O Brasil tem na China seu principal mercado. Foi o boom chinês que sustentou parte do crescimento brasileiro dos últimos anos, produziu o salto dos preços das commodities, elevou a Vale ao grupo das maiores empresas brasileiras em valor de mercado. No ambiente de crise que se espalhou no mundo, é até melhor depender da China do que dos outros centros mundiais. Mas bom mesmo é ter uma estrutura de comércio diversificada e não depender apenas de matérias-primas. O Brasil não sabe vender; ele é comprado. Tem uma atitude pouco agressiva no comércio internacional, depende de que o cliente procure seus produtos.

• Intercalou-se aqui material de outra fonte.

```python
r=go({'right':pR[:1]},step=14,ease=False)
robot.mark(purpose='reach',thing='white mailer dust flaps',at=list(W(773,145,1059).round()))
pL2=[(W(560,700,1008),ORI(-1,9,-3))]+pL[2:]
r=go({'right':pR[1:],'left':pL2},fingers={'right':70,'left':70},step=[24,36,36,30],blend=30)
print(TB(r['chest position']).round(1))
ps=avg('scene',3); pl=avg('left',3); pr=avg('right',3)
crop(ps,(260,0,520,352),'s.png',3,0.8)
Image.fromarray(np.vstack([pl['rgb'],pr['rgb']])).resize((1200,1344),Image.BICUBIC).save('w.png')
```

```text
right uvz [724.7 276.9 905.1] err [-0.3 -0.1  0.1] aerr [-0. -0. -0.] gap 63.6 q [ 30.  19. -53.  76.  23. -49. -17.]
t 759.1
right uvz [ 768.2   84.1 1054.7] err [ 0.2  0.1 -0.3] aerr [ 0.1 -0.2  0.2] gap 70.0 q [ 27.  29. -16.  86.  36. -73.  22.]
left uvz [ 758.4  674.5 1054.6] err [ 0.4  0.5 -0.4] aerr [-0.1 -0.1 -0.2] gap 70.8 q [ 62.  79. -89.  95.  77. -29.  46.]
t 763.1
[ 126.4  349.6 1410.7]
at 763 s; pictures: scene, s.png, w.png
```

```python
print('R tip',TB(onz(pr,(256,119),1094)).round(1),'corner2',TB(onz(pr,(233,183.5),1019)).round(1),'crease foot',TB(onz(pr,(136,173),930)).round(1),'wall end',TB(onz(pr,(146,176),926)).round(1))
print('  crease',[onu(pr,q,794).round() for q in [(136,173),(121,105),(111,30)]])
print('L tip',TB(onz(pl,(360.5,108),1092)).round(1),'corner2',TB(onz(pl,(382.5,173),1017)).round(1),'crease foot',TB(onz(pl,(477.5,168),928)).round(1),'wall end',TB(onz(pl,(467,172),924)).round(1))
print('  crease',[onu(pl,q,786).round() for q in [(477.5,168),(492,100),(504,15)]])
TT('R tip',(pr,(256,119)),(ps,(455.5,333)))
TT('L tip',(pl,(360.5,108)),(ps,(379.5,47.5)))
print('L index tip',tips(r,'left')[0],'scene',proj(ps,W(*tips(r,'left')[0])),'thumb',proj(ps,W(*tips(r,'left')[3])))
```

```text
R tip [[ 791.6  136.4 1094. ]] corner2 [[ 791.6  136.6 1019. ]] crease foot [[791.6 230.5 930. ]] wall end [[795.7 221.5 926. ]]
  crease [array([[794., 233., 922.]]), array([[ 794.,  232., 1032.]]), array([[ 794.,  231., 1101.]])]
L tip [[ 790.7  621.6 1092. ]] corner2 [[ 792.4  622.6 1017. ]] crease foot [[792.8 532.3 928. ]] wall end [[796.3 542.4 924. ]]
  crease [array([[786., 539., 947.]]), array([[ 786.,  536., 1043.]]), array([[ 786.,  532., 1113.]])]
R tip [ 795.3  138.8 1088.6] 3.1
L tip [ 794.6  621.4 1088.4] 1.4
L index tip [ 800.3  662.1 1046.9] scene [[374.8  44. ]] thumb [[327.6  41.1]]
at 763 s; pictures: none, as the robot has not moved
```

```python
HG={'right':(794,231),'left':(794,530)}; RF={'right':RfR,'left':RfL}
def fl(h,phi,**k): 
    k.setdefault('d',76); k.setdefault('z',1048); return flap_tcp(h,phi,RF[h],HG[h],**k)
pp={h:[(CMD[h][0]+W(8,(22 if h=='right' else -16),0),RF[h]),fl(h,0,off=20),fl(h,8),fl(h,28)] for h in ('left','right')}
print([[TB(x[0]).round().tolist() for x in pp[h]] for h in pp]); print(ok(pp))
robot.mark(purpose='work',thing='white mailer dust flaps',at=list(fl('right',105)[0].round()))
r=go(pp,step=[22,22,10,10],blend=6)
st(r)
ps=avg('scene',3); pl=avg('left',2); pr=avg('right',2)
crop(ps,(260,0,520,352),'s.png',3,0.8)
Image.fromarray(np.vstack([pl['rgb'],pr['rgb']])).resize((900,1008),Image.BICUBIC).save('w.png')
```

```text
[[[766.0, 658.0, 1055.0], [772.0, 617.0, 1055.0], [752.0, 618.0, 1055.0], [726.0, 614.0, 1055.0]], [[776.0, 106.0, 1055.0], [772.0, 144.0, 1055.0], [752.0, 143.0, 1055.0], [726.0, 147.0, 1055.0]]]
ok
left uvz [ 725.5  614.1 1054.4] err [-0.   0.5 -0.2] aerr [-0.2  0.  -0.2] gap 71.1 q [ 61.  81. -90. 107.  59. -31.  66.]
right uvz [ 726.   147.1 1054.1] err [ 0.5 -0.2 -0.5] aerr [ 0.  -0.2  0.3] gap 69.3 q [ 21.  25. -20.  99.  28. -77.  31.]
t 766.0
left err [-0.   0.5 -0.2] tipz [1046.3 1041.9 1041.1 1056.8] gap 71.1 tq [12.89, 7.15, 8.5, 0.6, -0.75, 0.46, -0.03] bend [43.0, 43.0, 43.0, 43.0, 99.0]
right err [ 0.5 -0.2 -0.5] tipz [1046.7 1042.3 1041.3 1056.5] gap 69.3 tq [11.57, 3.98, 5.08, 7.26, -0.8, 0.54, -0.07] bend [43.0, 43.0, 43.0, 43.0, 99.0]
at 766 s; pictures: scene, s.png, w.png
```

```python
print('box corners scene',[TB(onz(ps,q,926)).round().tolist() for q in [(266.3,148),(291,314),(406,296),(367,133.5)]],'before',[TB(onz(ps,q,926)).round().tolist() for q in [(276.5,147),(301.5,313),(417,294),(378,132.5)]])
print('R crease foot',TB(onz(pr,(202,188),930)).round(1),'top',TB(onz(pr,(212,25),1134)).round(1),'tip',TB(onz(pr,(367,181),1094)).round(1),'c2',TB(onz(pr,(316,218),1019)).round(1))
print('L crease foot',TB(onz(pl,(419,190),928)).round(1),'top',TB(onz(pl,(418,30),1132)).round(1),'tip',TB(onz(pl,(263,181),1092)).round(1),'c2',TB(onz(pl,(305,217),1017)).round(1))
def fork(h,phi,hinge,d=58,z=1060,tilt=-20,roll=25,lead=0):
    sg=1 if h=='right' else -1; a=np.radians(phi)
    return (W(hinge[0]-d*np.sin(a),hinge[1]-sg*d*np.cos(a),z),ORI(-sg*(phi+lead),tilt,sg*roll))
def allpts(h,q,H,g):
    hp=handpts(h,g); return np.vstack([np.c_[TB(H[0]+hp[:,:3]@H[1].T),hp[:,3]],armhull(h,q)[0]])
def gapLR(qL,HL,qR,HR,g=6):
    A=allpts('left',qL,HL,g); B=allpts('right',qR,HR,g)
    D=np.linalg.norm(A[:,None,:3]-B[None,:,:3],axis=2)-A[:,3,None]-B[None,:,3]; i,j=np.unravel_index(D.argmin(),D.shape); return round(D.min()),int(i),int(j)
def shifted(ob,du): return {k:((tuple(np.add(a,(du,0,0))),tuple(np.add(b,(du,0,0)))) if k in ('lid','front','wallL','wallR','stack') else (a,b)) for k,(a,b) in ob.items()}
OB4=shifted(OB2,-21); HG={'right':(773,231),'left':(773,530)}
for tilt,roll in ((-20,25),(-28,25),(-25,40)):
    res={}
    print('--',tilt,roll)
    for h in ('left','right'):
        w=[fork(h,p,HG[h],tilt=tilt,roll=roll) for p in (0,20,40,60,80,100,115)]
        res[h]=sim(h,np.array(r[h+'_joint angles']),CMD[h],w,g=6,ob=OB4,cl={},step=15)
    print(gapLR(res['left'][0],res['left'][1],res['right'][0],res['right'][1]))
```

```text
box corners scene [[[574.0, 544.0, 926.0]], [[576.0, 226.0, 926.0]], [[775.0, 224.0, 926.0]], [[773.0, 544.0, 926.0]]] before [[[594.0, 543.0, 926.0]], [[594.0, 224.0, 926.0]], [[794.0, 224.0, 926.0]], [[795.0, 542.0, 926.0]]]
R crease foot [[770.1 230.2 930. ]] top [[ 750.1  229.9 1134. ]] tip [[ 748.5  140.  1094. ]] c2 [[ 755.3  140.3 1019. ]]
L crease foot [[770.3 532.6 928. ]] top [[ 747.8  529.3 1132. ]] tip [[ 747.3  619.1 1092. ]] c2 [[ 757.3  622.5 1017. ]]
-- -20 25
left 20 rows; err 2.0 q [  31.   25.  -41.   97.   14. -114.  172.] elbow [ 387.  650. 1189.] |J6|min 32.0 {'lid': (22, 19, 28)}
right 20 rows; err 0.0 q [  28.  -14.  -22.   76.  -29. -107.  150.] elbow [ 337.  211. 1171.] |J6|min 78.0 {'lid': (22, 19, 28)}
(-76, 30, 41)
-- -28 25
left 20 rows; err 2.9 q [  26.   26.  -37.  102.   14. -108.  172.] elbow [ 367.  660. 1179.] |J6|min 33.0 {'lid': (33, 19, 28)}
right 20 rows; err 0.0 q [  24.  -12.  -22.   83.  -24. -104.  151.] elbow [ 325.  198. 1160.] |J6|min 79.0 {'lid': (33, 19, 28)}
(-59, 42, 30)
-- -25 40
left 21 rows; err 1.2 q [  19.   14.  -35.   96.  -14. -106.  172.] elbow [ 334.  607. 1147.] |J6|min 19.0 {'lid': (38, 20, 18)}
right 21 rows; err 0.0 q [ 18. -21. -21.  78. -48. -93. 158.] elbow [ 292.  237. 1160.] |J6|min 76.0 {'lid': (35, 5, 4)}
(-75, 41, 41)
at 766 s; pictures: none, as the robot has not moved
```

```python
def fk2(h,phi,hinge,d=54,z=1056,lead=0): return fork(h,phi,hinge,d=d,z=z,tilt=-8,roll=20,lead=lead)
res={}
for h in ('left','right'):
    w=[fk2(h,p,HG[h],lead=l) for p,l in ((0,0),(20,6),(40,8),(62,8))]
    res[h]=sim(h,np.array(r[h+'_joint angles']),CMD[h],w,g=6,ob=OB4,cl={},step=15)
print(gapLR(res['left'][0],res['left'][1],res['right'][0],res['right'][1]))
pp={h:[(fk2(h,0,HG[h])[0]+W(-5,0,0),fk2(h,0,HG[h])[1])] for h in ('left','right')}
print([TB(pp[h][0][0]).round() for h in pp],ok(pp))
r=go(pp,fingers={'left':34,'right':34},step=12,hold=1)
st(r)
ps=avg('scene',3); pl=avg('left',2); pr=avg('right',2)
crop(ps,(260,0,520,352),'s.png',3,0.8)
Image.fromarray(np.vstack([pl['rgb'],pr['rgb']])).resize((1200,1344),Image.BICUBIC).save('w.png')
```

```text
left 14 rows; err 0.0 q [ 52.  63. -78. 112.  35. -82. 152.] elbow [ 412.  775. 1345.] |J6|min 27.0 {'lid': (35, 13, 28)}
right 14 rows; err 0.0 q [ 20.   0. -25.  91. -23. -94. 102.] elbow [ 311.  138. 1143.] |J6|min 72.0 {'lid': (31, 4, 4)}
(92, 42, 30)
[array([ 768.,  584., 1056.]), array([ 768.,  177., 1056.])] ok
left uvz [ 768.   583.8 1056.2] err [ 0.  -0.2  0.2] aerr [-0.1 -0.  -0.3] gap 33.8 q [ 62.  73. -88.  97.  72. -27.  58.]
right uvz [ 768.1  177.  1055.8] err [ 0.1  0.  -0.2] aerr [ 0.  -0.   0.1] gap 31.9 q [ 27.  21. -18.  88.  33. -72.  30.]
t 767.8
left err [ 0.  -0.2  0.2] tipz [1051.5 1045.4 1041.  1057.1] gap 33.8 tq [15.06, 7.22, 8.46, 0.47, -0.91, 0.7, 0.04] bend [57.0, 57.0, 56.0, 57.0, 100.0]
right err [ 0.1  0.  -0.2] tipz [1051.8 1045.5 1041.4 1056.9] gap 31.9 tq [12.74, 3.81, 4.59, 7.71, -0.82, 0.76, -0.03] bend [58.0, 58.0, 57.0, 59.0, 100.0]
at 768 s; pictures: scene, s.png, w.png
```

Essa é uma das mudanças a serem feitas. A outra é olhar o mercado interno com mais sabedoria e senso de construção de mudanças estruturais. Dezoito anos depois do Plano Real, o Brasil ainda não tem o projeto para o salto seguinte. Parece, inclusive, em pleno retrocesso. Discutir o fim do fator previdenciário sem ter uma reforma da previdência é uma insensatez. É preciso lidar com o fato incontornável de que a população está ficando mais velha e a previdência já tem um enorme déficit.
Maior investimento em educação é também inevitável. Não basta elevar o percentual do PIB de gastos dirigidos, é preciso saber o que se quer fazer com o dinheiro a mais dedicado à educação. É preciso ter um plano de melhoria da qualidade. Os exemplos dados aqui neste jornal, de sucesso de escolas públicas em áreas de baixa renda, mostram que em todas elas houve, na prática, um aumento da carga horária.
A lista das reformas não acaba aqui. Há muito o que fazer. E é completamente insano achar que para sustentar o crescimento basta empurrar as famílias para mais endividamento.